Disclaimer: It has come to my attention that the programmer in this article has read this and was taken aback by my comments. This is not an attack on the programmer in question, although I can see how that impression was given.

The point I was trying to make is that programmers are being taught the wrong things. They finish their degrees and have a breadth of knowledge that some of which I don’t have, but due to the education system miss out on the staples of being a real working programmer.

“University students only learn how to build a space ship”


I encountered this line in some code while I was doing a review:

userName = Regex.Replace(userName, "[ ]", "");

It struck me as odd that the programmer would use this in place of String.Trim() to “remove whitespace from either side of a string”:

userName = userName.Trim(); // this is what I would have done

The programmer’s response was that he didn’t know about String.Trim() and just used what he knew.

I would argue that String.Trim is much clearer to someone reading your code (especially if you didn’t know regex), but in his case it wouldn’t be because he had no idea what Trim was. The other side effect is that the regex code in this instance would remove all the whitespace, not just leading or trailing.

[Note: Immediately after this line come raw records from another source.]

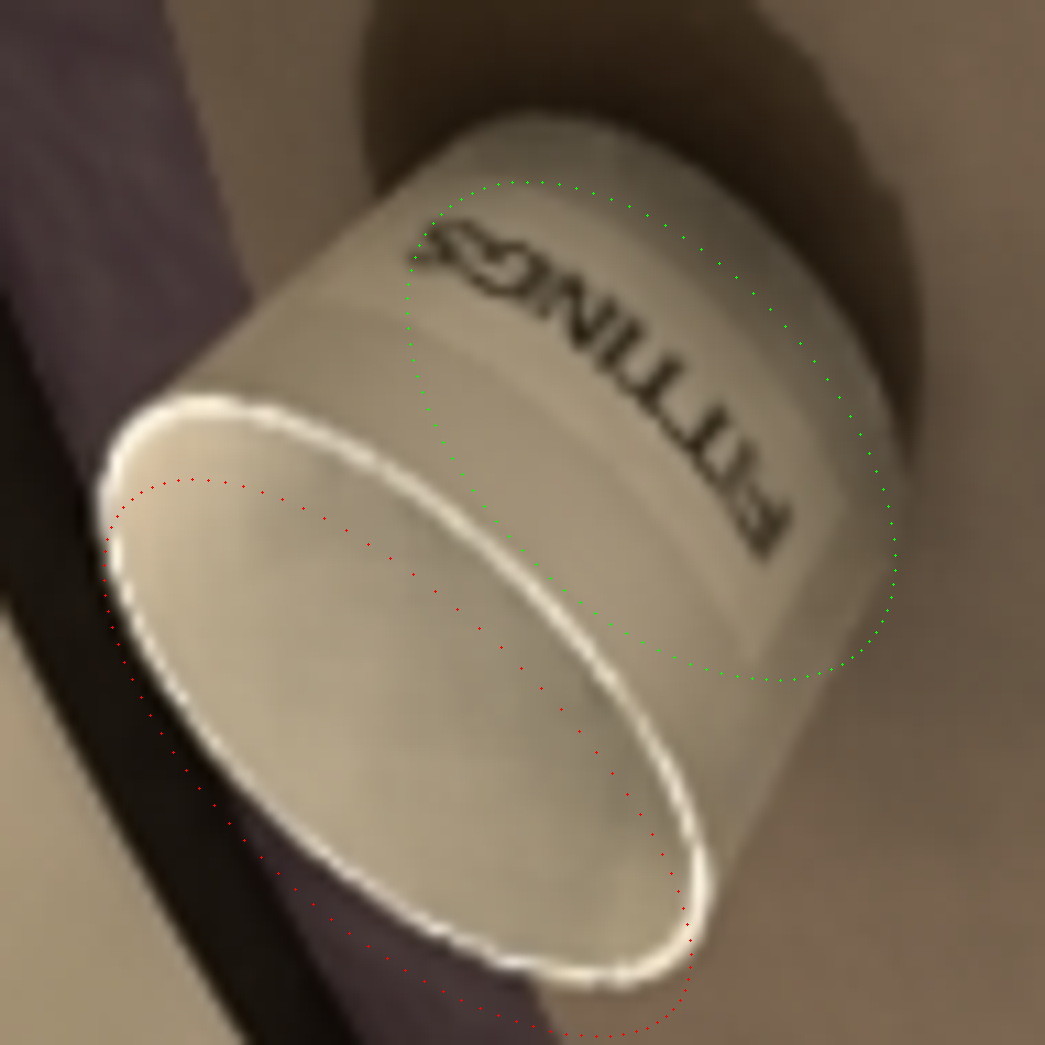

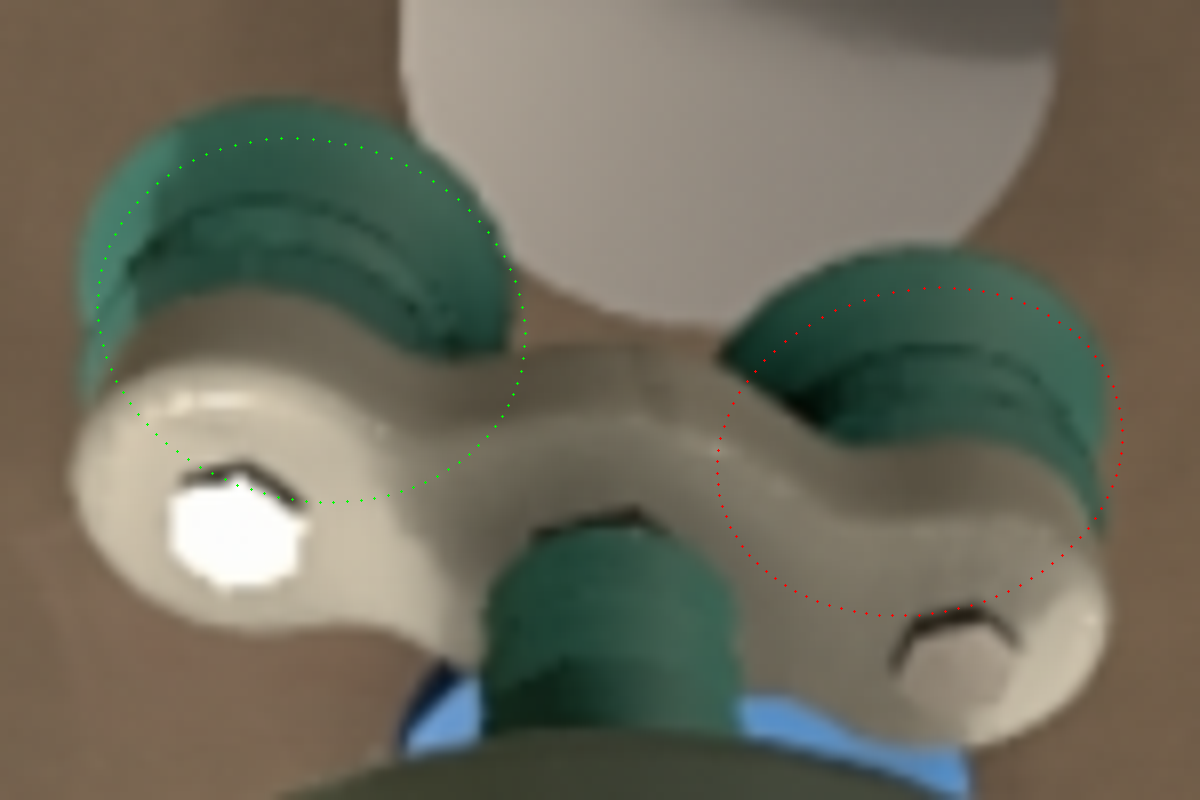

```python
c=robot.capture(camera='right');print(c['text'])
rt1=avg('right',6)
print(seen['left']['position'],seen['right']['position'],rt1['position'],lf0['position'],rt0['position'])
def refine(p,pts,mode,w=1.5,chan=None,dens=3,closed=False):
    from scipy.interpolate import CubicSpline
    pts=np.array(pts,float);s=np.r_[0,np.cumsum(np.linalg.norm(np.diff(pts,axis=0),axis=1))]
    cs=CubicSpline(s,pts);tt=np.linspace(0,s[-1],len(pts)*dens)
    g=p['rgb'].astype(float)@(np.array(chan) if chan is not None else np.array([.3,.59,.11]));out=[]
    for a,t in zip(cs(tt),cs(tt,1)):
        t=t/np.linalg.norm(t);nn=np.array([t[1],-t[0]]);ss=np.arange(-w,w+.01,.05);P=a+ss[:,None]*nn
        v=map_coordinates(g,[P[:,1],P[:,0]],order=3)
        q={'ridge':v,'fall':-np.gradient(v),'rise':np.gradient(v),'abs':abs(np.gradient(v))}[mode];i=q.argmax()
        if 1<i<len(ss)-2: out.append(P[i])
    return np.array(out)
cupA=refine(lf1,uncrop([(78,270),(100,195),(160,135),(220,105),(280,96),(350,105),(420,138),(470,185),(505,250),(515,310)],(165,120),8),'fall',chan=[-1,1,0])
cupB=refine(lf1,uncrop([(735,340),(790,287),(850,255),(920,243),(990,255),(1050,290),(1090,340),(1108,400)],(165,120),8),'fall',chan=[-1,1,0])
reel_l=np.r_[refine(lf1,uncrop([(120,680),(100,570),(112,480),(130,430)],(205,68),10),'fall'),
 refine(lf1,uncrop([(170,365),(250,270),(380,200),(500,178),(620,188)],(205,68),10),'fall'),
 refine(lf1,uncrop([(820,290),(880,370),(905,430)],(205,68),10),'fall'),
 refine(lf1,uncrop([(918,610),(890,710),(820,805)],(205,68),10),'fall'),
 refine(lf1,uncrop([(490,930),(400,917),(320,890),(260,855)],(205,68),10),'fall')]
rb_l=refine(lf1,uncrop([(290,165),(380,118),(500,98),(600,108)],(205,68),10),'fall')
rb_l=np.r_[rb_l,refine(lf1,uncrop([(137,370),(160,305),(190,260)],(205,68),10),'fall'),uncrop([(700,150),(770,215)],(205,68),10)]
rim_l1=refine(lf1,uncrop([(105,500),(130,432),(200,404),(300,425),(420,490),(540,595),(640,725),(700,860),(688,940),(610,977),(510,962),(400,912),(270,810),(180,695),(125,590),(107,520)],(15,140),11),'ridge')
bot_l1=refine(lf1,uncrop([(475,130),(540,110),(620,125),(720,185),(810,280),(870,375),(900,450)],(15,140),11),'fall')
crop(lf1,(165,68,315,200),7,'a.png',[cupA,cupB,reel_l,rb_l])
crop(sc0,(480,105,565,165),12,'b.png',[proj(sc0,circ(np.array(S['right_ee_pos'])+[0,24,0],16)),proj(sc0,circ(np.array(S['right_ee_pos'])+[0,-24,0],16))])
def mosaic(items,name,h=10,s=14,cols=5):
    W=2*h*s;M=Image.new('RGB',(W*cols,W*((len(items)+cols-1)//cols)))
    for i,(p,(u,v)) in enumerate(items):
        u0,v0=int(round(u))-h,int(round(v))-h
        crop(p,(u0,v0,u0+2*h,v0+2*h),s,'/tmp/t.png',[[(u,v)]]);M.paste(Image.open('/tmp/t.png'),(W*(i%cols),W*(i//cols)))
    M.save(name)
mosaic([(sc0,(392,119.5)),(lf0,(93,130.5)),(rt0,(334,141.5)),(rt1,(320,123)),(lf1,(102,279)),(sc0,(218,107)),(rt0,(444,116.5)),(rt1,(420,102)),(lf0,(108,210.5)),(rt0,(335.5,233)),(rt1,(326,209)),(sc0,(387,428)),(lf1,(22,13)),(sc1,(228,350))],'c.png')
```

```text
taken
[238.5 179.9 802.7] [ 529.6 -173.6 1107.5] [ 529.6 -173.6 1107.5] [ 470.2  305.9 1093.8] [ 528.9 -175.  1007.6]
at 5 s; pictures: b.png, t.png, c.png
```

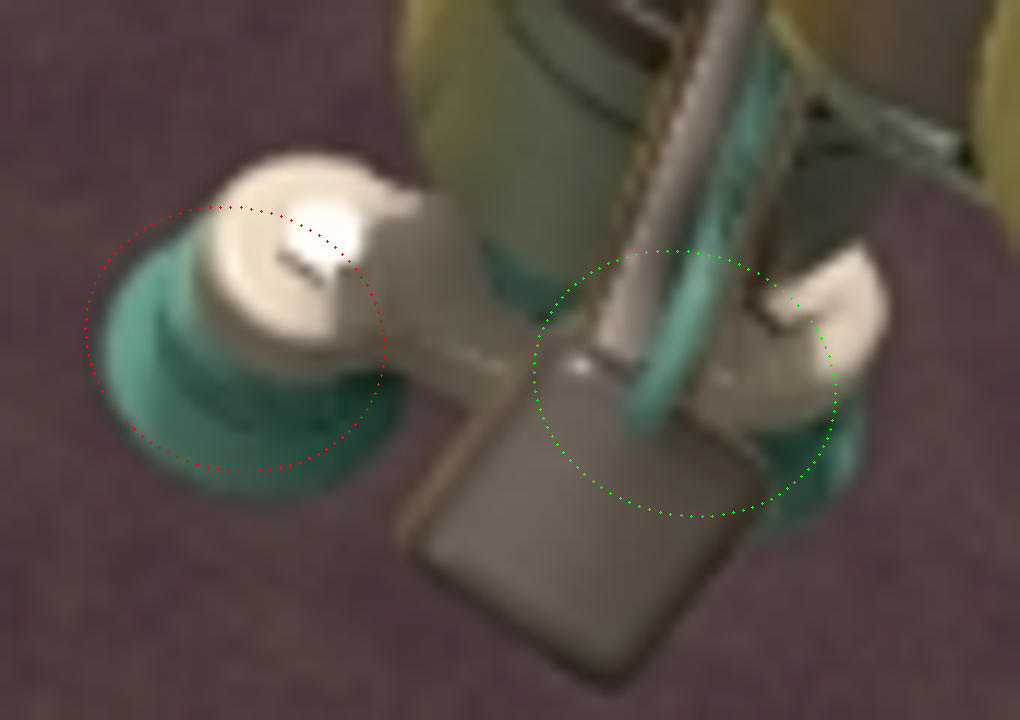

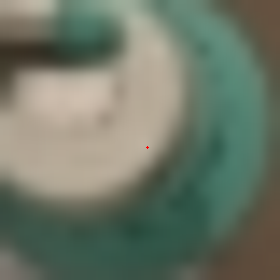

What baffles me the most is that a programmer can be oblivious of string manipulation methods that are present in practically every language. To cite a few:

Java:

String trim() - Returns a copy of the string, with leading and trailing whitespace omitted.

C#:

Trim() - Removes all leading and trailing white-space characters from the current String object.

Python:

str.strip([chars])
Return a copy of the string with the leading and trailing characters removed.

I’m sure that I could go on. Surely, there would be a similar method in every language that I could think of. I know that I’m picking on Trim here but the idea is that those key string manipulation methods are staples:

  • ToLower
  • ToUpper
  • Format (printf)
  • SubString
  • EndsWith
  • StartsWith
  • Etc…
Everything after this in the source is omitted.